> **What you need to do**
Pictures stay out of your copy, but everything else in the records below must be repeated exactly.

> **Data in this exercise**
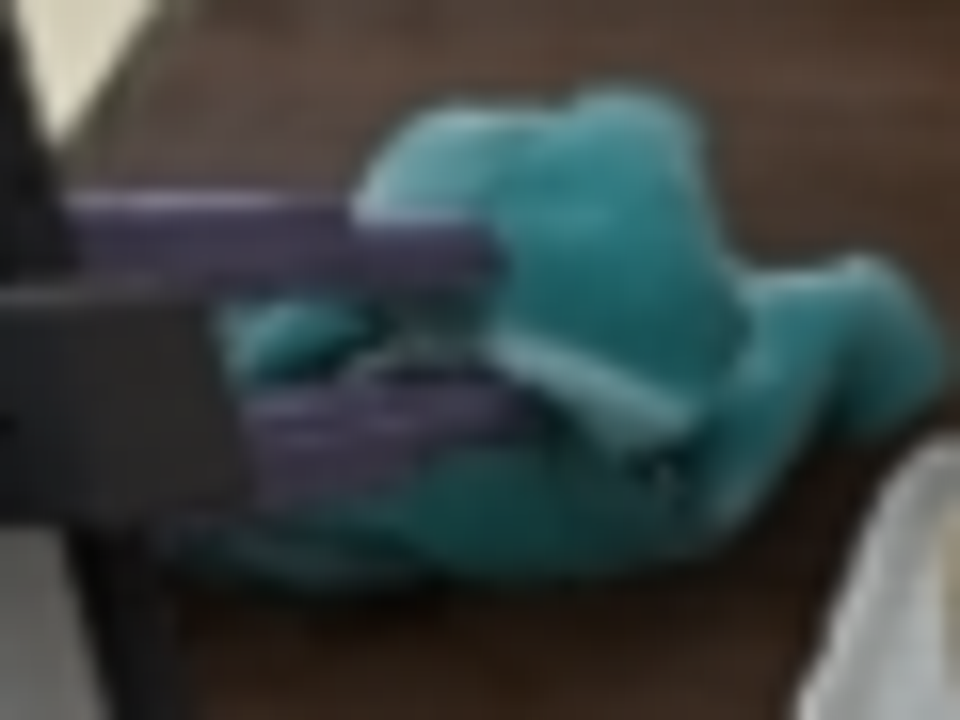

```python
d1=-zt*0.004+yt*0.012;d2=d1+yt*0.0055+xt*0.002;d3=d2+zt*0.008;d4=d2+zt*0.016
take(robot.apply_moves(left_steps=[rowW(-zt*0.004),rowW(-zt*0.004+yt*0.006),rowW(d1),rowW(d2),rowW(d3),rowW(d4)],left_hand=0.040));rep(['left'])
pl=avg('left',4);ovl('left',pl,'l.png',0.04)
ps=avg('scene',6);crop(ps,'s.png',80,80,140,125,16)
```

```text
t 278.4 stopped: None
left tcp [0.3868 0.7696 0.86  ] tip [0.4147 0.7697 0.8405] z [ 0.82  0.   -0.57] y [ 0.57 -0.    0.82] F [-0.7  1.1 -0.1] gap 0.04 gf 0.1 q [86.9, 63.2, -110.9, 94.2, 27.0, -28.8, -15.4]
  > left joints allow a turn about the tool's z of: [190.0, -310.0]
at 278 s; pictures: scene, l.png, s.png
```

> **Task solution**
```python
d1=-zt*0.004+yt*0.012;d2=d1+yt*0.0055+xt*0.002;d3=d2+zt*0.008;d4=d2+zt*0.016
take(robot.apply_moves(left_steps=[rowW(-zt*0.004),rowW(-zt*0.004+yt*0.006),rowW(d1),rowW(d2),rowW(d3),rowW(d4)],left_hand=0.040));rep(['left'])
pl=avg('left',4);ovl('left',pl,'l.png',0.04)
ps=avg('scene',6);crop(ps,'s.png',80,80,140,125,16)
```

```text
t 278.4 stopped: None
left tcp [0.3868 0.7696 0.86  ] tip [0.4147 0.7697 0.8405] z [ 0.82  0.   -0.57] y [ 0.57 -0.    0.82] F [-0.7  1.1 -0.1] gap 0.04 gf 0.1 q [86.9, 63.2, -110.9, 94.2, 27.0, -28.8, -15.4]
  > left joints allow a turn about the tool's z of: [190.0, -310.0]
at 278 s; pictures: scene, l.png, s.png
```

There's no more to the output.